La marcha de la economía y la popularidad del presidente Obama contrastan con la visión de un país al borde de la rebelión populista
Washington
Estados Unidos no es Donald Trump. Parece una perogrullada, pero las victorias del magnate neoyorquino en las elecciones primarias del Partido Republicano proyectan la imagen de un país con una economía al borde del derrumbe y en plena revuelta populista contra una oligarquía representada por Washington. No es así. Pese a las crecientes desigualdades, la economía estadounidense es una de las que ha salido más fortalecida del mundo tras la Gran Recesión de la década pasada. Y Trump es impopular en su país, mucho más que el máximo representante del statu quo: el presidente Barack Obama.

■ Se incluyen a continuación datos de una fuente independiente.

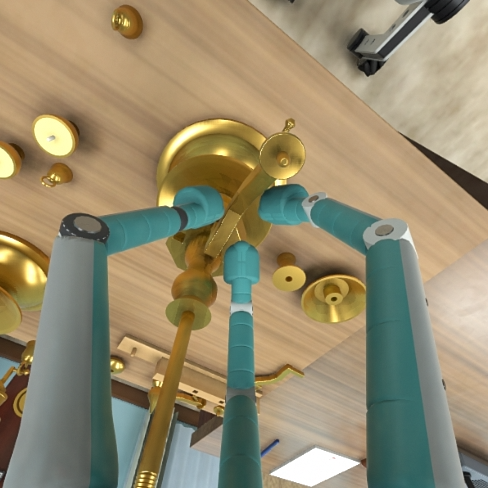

El demócrata Obama cree que Trump daña la imagen internacional de Estados Unidos. "Constantemente me llegan preguntas de líderes extranjeros sobre algunas de las sugerencias más extravagantes que se hacen", dijo el presidenteel martes.
Le ocurrió la semana pasada durante la cumbre sobre la seguridad nuclear en Washington, después de que Trump hubiese dado por buena la posibilidad de que los aliados de EE UU en Asia —Japón y Corea del Sur— se armasen conbombas atómicas. Unos días después se reunió con el secretario general de la OTAN, Jens Stoltenberg, y los titulares de la prensa interpretaron la reunión bajo el prisma de Trump, que había sugerido la disolución de la Alianza Atlántica. En el viaje reciente a Cuba y Argentina, Trump parecía un invitado invisible: no estaba allí físicamente, pero en cada evento se notaba su presencia.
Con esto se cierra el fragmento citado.